In re Friedl

202 F. 300 | E.D. Wis. | 1913

GEIGER, District Judge

(after stating the facts as above). The facts may be summarized thus: The petitioner’s original declaration averred his place of birth to have been Eisenberg, Germany, and his intention to forever renounce allegiance particularly to “William II, emperor of Germany, of which I am now a subject.” In truth he was born at Eisenberg, Austria-Hungary, and was, at the time of his attempted declaration, a subject of its sovereign. More than three years thereafter', the court receiving such declaration ordered its amendment to accord with the truth, reciting in such order that the “error as to his birthplace and allegiance as given in said declaration is a clerical error, and due to a misunderstanding on the part of the clerk recording said declaration.”

There is at once suggested the basis of the government’s challenge of the petitioner’s right to citizenship, namely, noncompliance with the statute requiring the making and proof of a declaration of intention to become a citizen, and renunciation of allegiance to a particular foreign sovereign, and that the attempted amendment is wholly nugatory, because beyond the power of the court to grant it.

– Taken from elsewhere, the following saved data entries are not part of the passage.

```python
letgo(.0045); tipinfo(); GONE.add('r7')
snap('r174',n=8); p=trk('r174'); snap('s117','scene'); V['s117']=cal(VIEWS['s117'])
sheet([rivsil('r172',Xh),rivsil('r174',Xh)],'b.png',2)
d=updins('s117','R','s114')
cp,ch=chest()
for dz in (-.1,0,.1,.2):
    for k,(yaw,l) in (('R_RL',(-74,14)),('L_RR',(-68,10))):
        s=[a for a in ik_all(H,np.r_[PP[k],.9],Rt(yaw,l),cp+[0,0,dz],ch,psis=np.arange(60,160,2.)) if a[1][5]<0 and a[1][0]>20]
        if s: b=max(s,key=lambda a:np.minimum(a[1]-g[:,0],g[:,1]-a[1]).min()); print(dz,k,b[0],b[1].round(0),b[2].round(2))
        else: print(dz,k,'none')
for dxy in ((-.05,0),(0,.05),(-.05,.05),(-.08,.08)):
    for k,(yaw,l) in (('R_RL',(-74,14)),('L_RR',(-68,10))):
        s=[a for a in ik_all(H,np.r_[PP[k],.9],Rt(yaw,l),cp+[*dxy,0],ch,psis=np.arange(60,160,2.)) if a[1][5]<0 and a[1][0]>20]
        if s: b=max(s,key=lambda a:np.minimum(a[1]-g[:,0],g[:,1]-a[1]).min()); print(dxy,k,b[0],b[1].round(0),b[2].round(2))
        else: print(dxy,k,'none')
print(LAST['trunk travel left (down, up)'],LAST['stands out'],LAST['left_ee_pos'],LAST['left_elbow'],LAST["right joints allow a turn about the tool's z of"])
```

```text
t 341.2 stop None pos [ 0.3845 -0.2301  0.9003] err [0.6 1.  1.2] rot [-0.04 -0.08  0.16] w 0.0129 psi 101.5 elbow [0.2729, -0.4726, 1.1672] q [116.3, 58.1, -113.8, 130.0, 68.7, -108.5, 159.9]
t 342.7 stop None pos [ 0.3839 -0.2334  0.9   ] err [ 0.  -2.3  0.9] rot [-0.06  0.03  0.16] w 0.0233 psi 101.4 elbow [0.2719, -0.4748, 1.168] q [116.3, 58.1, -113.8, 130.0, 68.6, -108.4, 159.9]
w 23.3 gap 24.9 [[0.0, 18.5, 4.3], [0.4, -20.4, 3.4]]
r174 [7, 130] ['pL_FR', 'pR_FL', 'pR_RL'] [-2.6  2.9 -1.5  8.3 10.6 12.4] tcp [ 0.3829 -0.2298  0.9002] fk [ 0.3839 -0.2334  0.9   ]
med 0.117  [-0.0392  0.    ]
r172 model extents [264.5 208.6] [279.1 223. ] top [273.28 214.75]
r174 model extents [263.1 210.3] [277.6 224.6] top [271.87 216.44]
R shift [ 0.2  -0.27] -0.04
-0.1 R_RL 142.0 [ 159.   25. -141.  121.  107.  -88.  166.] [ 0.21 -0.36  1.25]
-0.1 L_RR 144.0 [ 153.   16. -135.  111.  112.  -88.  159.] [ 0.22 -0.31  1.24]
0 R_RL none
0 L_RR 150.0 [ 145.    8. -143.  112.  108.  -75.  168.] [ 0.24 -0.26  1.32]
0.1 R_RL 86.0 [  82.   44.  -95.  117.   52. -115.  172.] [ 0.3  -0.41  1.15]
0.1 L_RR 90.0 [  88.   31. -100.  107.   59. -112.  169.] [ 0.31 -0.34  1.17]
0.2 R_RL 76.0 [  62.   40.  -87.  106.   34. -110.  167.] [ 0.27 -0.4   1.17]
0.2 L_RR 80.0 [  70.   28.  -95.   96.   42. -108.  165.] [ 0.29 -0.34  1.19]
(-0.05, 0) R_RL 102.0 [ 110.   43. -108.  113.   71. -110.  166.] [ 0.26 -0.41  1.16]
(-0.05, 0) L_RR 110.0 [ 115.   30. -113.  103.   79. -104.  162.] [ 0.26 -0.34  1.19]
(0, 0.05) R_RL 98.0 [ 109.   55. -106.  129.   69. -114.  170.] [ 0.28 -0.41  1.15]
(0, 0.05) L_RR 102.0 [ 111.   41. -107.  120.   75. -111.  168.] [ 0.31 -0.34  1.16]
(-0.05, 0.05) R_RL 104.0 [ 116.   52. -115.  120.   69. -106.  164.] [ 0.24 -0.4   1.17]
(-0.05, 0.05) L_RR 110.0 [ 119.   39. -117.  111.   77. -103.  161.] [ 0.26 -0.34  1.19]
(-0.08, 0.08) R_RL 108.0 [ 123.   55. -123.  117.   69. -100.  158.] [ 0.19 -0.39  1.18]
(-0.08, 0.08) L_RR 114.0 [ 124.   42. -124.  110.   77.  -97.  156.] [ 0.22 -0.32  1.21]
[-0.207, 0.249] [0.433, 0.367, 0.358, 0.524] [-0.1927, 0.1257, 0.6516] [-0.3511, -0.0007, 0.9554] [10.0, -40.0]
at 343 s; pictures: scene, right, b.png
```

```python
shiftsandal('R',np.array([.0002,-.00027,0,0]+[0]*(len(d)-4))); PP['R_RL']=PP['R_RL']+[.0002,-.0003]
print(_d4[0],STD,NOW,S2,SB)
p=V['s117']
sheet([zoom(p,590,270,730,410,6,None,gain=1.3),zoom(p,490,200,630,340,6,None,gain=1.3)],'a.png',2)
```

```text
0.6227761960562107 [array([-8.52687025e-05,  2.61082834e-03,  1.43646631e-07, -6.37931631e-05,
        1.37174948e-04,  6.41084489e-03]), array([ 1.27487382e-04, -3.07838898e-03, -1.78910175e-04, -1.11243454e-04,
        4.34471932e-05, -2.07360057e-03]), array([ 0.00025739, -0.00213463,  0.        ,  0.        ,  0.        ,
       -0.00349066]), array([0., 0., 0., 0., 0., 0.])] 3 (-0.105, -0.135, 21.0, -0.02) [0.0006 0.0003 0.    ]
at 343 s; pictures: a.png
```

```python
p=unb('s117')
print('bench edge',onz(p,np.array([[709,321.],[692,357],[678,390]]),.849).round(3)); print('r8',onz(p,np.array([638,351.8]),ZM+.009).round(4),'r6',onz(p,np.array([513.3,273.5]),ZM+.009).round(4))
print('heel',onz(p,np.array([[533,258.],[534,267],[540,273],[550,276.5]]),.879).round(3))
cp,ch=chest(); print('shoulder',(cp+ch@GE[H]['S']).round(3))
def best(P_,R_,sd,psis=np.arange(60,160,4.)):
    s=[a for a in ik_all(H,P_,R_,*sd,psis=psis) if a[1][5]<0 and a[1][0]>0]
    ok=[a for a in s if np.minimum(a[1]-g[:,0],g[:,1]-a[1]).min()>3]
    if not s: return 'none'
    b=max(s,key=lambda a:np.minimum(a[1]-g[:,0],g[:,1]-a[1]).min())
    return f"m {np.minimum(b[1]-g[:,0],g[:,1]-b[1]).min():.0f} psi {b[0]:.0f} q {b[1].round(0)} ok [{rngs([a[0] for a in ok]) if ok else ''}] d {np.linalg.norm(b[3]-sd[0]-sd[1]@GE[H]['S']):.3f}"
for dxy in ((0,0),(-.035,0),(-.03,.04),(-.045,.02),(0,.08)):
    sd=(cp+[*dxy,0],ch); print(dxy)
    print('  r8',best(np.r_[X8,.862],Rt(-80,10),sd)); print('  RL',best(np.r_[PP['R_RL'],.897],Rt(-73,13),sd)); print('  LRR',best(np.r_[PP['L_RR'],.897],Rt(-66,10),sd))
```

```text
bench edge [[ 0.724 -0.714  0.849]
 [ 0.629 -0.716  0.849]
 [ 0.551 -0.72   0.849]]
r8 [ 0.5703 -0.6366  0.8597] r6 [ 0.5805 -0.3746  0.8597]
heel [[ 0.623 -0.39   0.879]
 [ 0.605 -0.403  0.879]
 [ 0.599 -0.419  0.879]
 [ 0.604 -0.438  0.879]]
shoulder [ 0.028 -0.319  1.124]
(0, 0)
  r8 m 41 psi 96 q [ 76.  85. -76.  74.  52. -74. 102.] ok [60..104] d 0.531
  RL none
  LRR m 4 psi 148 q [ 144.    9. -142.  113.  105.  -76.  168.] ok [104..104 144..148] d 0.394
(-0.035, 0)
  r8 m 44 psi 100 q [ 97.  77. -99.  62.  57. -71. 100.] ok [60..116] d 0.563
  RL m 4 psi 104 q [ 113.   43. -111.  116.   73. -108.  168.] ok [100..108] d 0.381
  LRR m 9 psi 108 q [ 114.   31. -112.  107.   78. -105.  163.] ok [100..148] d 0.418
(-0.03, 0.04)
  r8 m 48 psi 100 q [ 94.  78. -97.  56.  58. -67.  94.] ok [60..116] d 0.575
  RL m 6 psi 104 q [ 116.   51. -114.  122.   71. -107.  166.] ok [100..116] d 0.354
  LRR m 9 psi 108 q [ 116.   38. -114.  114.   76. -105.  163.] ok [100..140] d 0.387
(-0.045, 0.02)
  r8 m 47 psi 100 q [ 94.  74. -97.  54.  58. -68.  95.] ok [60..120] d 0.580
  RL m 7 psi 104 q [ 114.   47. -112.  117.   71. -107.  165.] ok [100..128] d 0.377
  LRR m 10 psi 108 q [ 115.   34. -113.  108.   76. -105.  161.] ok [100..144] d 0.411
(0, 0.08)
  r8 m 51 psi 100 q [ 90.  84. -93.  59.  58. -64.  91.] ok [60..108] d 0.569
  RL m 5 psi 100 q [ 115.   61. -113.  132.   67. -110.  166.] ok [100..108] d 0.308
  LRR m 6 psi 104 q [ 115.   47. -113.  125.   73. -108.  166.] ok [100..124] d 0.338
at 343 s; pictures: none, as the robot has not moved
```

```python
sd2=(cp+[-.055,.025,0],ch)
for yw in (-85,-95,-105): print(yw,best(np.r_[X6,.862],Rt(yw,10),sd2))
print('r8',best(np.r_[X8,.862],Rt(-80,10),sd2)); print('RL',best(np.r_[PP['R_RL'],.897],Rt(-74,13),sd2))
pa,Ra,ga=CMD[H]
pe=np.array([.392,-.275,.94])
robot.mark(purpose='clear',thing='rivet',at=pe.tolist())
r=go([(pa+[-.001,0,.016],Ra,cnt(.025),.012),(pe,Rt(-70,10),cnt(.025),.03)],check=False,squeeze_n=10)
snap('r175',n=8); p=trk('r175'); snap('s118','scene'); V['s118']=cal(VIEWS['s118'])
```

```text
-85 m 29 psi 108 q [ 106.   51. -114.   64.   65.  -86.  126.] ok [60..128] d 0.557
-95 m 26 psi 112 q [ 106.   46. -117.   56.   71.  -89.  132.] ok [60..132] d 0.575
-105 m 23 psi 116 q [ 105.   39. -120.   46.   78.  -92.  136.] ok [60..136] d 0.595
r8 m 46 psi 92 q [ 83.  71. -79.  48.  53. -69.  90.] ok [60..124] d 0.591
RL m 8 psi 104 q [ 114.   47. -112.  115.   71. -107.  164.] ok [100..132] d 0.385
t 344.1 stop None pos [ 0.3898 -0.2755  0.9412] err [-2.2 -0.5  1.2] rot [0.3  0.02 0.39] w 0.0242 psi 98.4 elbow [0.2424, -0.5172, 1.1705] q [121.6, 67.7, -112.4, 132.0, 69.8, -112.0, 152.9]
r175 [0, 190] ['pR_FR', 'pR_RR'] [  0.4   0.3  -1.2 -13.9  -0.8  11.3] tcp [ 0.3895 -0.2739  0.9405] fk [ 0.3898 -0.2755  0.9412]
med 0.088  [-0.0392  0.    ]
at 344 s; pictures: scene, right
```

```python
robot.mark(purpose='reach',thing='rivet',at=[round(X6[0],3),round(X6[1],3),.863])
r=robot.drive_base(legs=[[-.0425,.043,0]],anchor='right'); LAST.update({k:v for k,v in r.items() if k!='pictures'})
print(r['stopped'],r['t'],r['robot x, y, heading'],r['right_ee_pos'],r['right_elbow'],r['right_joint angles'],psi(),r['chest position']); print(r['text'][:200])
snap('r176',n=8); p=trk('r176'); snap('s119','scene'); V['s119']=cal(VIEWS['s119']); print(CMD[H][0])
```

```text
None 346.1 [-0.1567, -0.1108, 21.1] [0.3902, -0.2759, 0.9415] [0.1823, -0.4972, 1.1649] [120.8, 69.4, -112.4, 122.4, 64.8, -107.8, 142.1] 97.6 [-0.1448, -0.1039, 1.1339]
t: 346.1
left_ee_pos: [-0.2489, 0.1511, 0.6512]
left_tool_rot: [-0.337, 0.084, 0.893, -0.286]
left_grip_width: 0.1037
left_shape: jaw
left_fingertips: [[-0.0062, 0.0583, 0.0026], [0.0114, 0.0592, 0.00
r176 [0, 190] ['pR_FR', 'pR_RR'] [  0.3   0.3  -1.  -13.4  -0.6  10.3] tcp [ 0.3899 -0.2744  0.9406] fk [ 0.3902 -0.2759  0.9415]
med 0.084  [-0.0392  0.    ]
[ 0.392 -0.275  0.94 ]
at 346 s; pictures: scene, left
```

The alien’s declaration of intention and its reception by a court, as prescribed in the statute, in no sense, constitute a judicial proceeding, incident to which there resides in or is reserved control over either the declarant or the declaration. Nor is the power to receive the declaration to be considered as a grant of jurisdiction. It enables the alien to take a step imperatively prerequisite to a later special judicial pro*302ceeding. If the power of substantive amendment exist, then it must follow that naturalization can be effected in any case without amending an insufficient declaration; that is, if the declaration is insufficient, as not complying with the statute, the court, having the power to amend, may proceed to naturalize without amendment, and, while its judgment may be erroneous, it would not be void. It seems'to me that such view would frustrate the whole act, because it would place the power of the court above the terms of the act. In a sense it may be said that, before,the applicant can invoke the subsequent jurisdiction for an order of naturalization based upon the petition prescribed by the act, he must at his peril have complied with the exact terms of the section respecting his declaration of intention, and must also have seen to it that the precise and true declaration is received by the court and evidenced of record. It is a step embodying, not only the substantive elements specified, but one which, to avail, must be taken at or before a particular time. If a declarant or a petitioner may obtain the benefit of the act upon parol proof of his compliance with its terms respecting his declaration, then the latter become merely advisory, and the act as it has been construed in practice is really superseded and nullified.

The hardship resulting to the petitioner cannot be relieved against merely because it may appear that the error is clerical, and not his own. If the power to amend is to be recognized at all, 'its exercise may well be invoked in every case where facts are presented -disclosing reasonable excuse or meritorious grounds for the exercise of a discretion. It may be noted, however, that in the present case the applicant can hardly claim to be wholly free from fault. As a matter of practice, a copy of the declaration has always been delivered to the declarant. It appears here that such copy, and doubtless disclosing upon its face the error complained of, was retained by declarant for about three years; and, if the merits of the amendment could be considered, declarant could not well claim to have been diligent.

I am well satisfied that the power to amend the declaration does not exist, and hence the government’s objections, being based as they are upon a defect disclosed in a petition, are well taken. The views above expressed are fully sustained in other districts, notably In re Lewkowicz (D. C.) 169 Fed. 927, and In re Lange (D. C.) 197 Fed. 769, as well as In re Stack (U. S. District Court, Western District of Missouri) 200 Fed. 330.

The application for naturalization is denied, but without prejudice to its renewal.